I’ve never tried anything, maybe because of my being a nerd. No illegal substances of any kind ever, no cigarettes, never any alcohol underage, and probably what amounts to a few sips of champagne or wine throughout my 21+ life, none in many years. Again, nerd.

I also really, really don’t like the feeling of a substance “taking over” and making me feel weird and me being helpless to stop the effects until it wears off. Like when you get anesthetic drugs for surgery or they give you a few pain pills after surgery and they make you super sleepy or whatever. Just really don’t like it.

I’m a drug addict. A functioning one. But it’s been the overriding feature of my life, much to my regret.

Yet I didn’t touch anything until, on my 21st birthday, I got drunk. So drunk that I don’t remember my 21st birthday.

I don’t really drink much - I don’t recall the last time I did. But I quickly discovered cannabis, which did not make me nauseated, unlike that devil liquor, and so became my drug of choice. To this day, I struggle to stop - it’s such a waste of money for me, and contrary to my other goals, but I’m psychologically dependent.

I’ve done most of the other stuff, too - in fact, you can dig up a thread here where I get into my crack cocaine use. Even today, I could go for a chance to cook up a few grams; it’s a good thing obtaining it is so precarious.

I do love hallucinogens, though, and miss doing LSD and mushrooms.
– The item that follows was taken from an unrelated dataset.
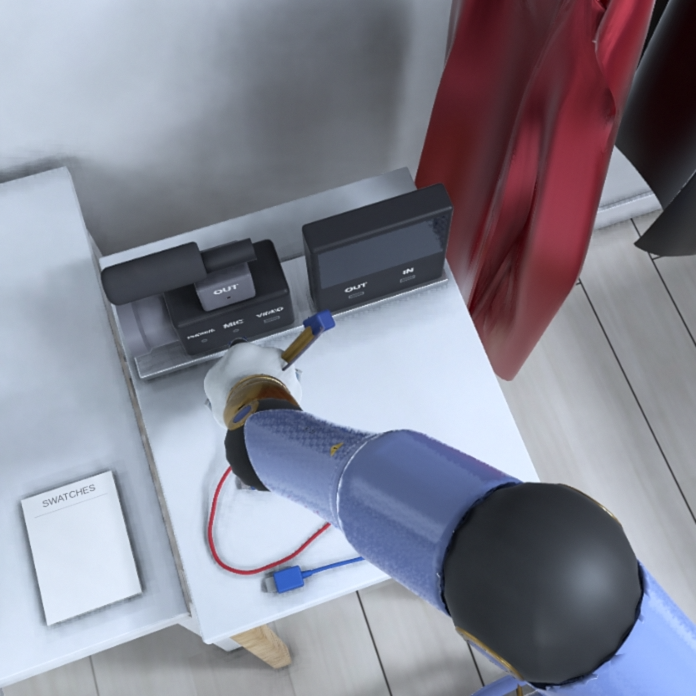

But I don’t miss being a “garbage head”, willing to try anything for a high, like my senior year of college. I’ve never done heroin, though, although I’ve taken opioids (not my thing).
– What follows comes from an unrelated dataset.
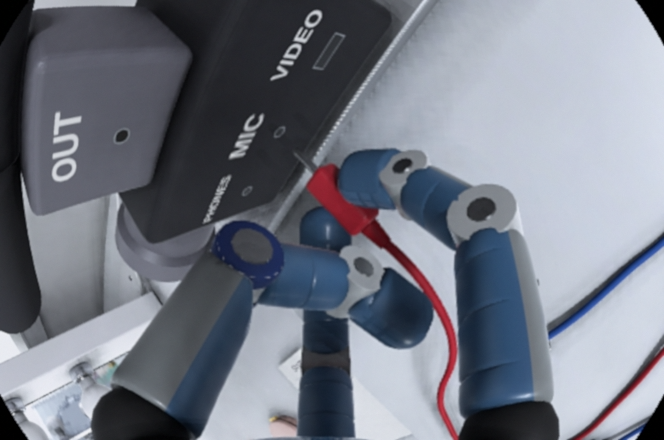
I oftentimes wish I had just said no to all of it, but there’s also a part of me that values life experiences, and would feel deprived to have not tried the things I’ve done.
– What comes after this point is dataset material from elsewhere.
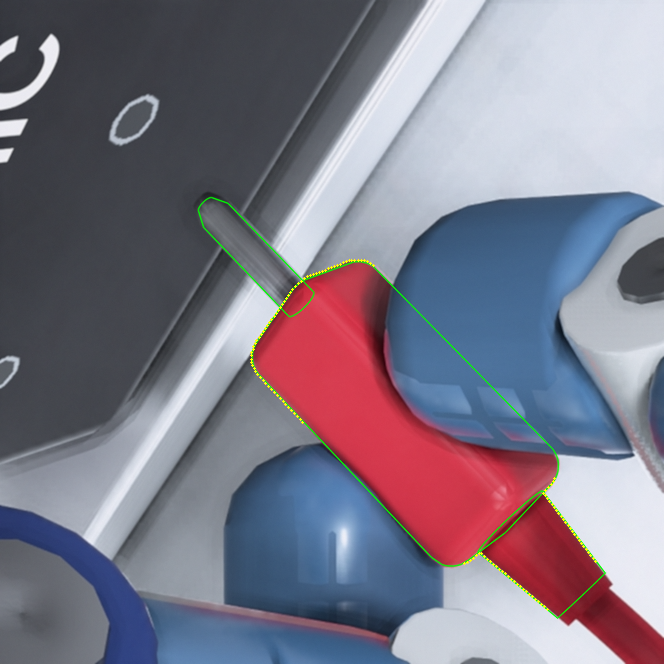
The problem with addiction, however, is that it becomes a rut - doing the same thing night after night - and actively deprives you of new experiences. Another way I’ve described addiction: “If you do drugs because they are fun, that’s not a problem. But if you do drugs because that’s the only way you can have fun, that’s a problem.”

Drugs make people boring.

But I really question whether even most wine or beer lovers initially thought that wine or beer tasted delicious. I’m a big fan (although very light consumer) of both wine and beer, and both were definitely acquired tastes for me.

As with mushrooms, cabbage, and sushi, just to name a few, my first experiences with them were fueled more by the ambition to become able to derive gustatory pleasure from this rather weird-tasting substance than by immediate sensory delight in it. In all those cases, the effort paid off and I did learn to find that sensory delight, but my initial immediate response was definitely not along the lines of “delicious”.

Huh, i think i have always liked mushrooms, and i remember the first time i tried sushi. I was anxious about “raw fish” and more curious than expecting to enjoy it. But it immediately delighted me. And cabbage is perfectly okay to eat, and has always been perfectly okay to eat, as best as i can recall.

My teetotaler husband says that he loved the taste of wine as a child. (He quit because his mother became an alcoholic.) I don’t remember my first wine, but i certainly enjoyed it as a kid. I didn’t enjoy beer. And still only enjoy some beer. I think i like hops more than beer.

Talk about straw men. Nothing is 100% harmless. Knitting can damage your joints if you do it too much. Of course no psychoactive substance is totally safe. And I’m pretty sure caffeine is safer than weed. But weed looks okay compared to booze and cigarettes. At least on average, for most people, when enjoyed in moderation.

For me, beer? Definitely. Whenever my dad would crack open his Old Styles when I was five or six, I had to beg for a sip, I loved the taste so much. Then again, my tastes skew towards bitter anyway. But the idea that nobody likes an alcohol drink on first account is silly. There are definitely alcohol flavors that were an acquired taste for me (I’m looking at you, gin), but beer and wine I liked right off the bat.